Throughout NFL history, coaches have experimented with countless schemes and play designs in an attempt to gain a competitive advantage. Some of them — screen passes, shotgun formations, read-option plays — have become a permanent fixture. Others, like the wildcat formation, proved to be a short-lived trend.
Few, if any, have proven to be as successful as the Philadelphia Eagles’ signature twist on the common quarterback sneak. Commonly referred to as the “Tush Push” or “Brotherly Shove,” the short-yardage play works similarly to a quarterback sneak, except with two teammates pushing the quarterback from behind as he lunges past the line of scrimmage.
Following Philadelphia’s Super Bowl LIX victory, there was a significant push from other teams to ban the play. The Green Bay Packers put forth a proposal to ban the play this offseason, and NFL owners met to determine its fate at the NFL’s spring meetings on Wednesday.
Jeffrey Lurie’s impassioned speech may not have helped Tush Push vote
Before owners submitted their votes, Eagles owner Jeffrey Lurie and future Hall of Fame center Jason Kelce made one final effort to save the controversial play during Wednesday morning’s “Competition and Health & Safety” session, The Athletic’s Diana Russini reported.
Lurie reportedly told the room that his team came up with a play that was so unstoppable that the rest of the league had no other choice but to try to ban it. At the end of the nearly one-hour long impassioned speech, Lurie told the assembled owners that “regardless of the day’s result, he and his franchise would walk out winners, with Super Bowl rings to show for it,” Russini reported.
One high-ranking league official said, “Lurie was like a guy trying to convince his girlfriend why she shouldn’t leave him.”

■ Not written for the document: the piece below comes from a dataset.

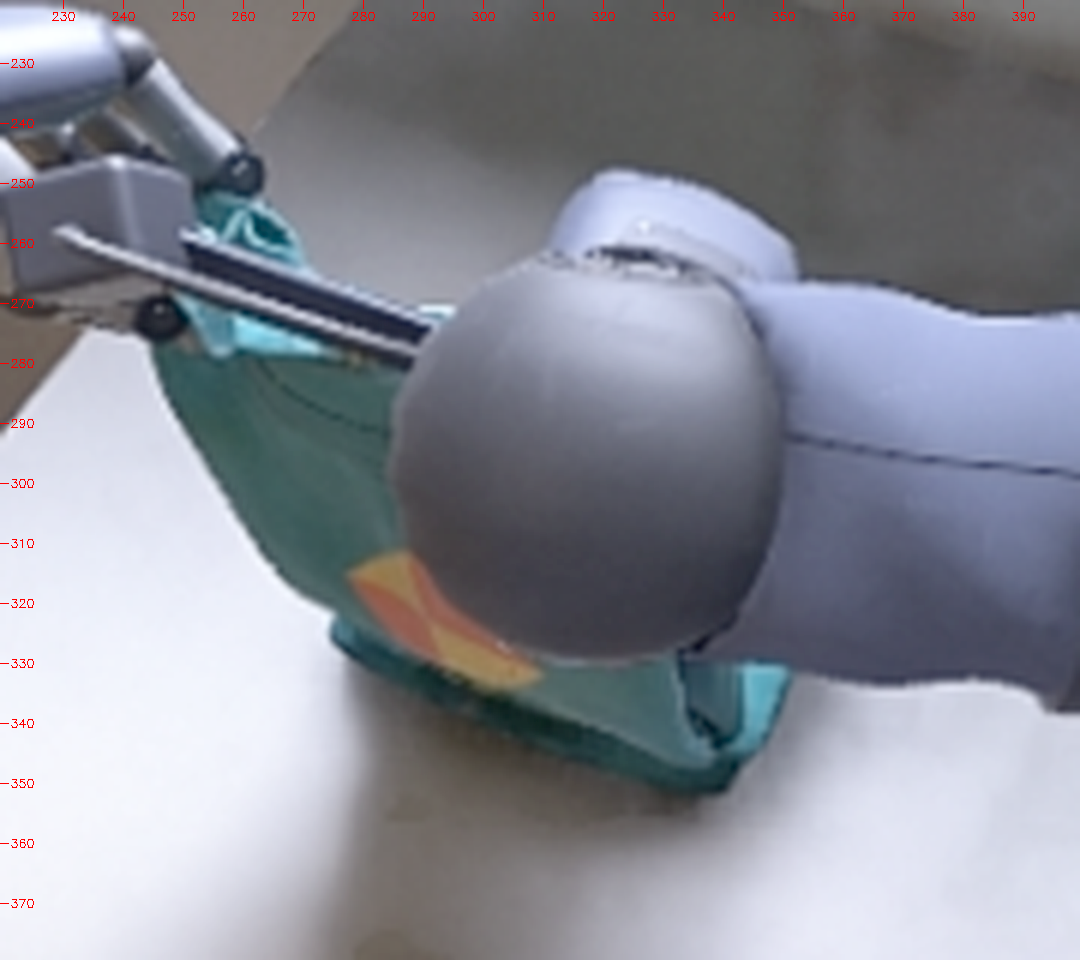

That may have been enough to push some undecided voters towards banning the play, but the NFL proved capable of being level-headed. The owners ultimately voted against banning the play, although it’s unclear whether Lurie helped sway that result at all.
According to Russini, the Eagles owner emphasized “the need to clean up the process around the play rather than the play itself.” The NFL’s competition committee and health and safety committee recommended banning the play earlier this week, but Lurie noted that there is no data to support the idea of the Eagles’ quarterback sneak being “inherently more dangerous than any other play on the field.”